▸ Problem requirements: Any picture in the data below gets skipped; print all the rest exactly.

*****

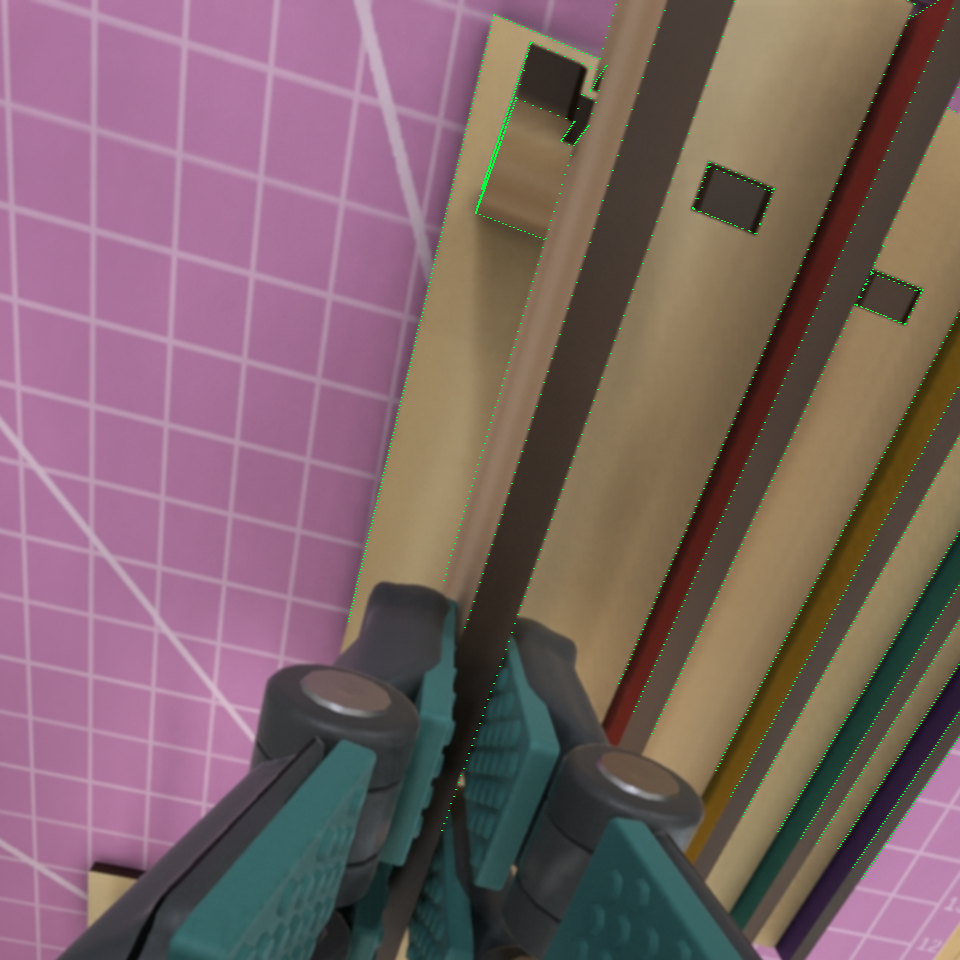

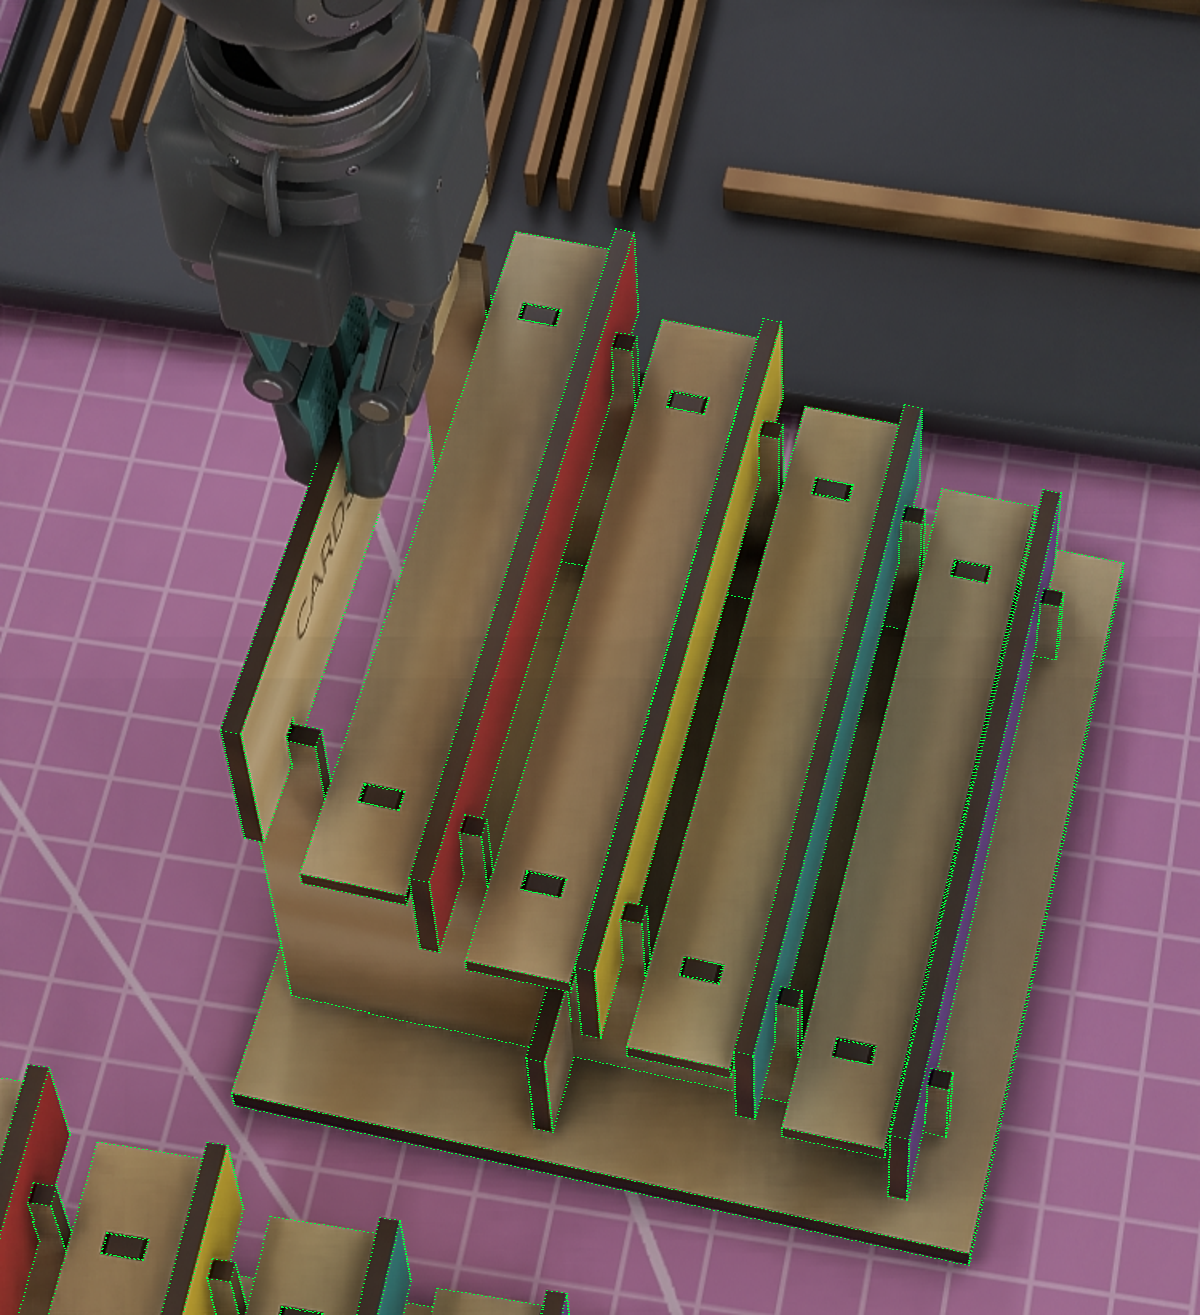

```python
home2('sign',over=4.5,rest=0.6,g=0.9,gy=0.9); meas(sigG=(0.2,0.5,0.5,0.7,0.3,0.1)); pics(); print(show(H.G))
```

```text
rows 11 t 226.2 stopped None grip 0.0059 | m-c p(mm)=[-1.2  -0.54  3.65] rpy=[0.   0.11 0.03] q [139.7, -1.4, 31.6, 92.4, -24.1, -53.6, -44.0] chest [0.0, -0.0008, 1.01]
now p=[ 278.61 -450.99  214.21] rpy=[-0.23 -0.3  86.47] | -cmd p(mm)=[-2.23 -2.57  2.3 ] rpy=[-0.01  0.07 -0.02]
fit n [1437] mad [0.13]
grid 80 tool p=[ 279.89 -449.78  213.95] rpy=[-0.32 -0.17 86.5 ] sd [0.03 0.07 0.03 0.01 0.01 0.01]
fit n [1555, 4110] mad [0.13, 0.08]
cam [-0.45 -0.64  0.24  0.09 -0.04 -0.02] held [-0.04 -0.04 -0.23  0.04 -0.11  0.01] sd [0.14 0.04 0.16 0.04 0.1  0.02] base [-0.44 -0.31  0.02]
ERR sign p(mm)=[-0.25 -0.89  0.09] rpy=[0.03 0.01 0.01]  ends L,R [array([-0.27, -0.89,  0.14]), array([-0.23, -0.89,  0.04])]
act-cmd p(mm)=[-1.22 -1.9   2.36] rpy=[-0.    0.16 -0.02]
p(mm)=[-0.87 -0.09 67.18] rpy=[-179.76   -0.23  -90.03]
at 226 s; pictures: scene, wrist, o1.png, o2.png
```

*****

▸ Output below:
```python
home2('sign',over=4.5,rest=0.6,g=0.9,gy=0.9); meas(sigG=(0.2,0.5,0.5,0.7,0.3,0.1)); pics(); print(show(H.G))
```

```text
rows 11 t 226.2 stopped None grip 0.0059 | m-c p(mm)=[-1.2  -0.54  3.65] rpy=[0.   0.11 0.03] q [139.7, -1.4, 31.6, 92.4, -24.1, -53.6, -44.0] chest [0.0, -0.0008, 1.01]
now p=[ 278.61 -450.99  214.21] rpy=[-0.23 -0.3  86.47] | -cmd p(mm)=[-2.23 -2.57  2.3 ] rpy=[-0.01  0.07 -0.02]
fit n [1437] mad [0.13]
grid 80 tool p=[ 279.89 -449.78  213.95] rpy=[-0.32 -0.17 86.5 ] sd [0.03 0.07 0.03 0.01 0.01 0.01]
fit n [1555, 4110] mad [0.13, 0.08]
cam [-0.45 -0.64  0.24  0.09 -0.04 -0.02] held [-0.04 -0.04 -0.23  0.04 -0.11  0.01] sd [0.14 0.04 0.16 0.04 0.1  0.02] base [-0.44 -0.31  0.02]
ERR sign p(mm)=[-0.25 -0.89  0.09] rpy=[0.03 0.01 0.01]  ends L,R [array([-0.27, -0.89,  0.14]), array([-0.23, -0.89,  0.04])]
act-cmd p(mm)=[-1.22 -1.9   2.36] rpy=[-0.    0.16 -0.02]
p(mm)=[-0.87 -0.09 67.18] rpy=[-179.76   -0.23  -90.03]
at 226 s; pictures: scene, wrist, o1.png, o2.png
```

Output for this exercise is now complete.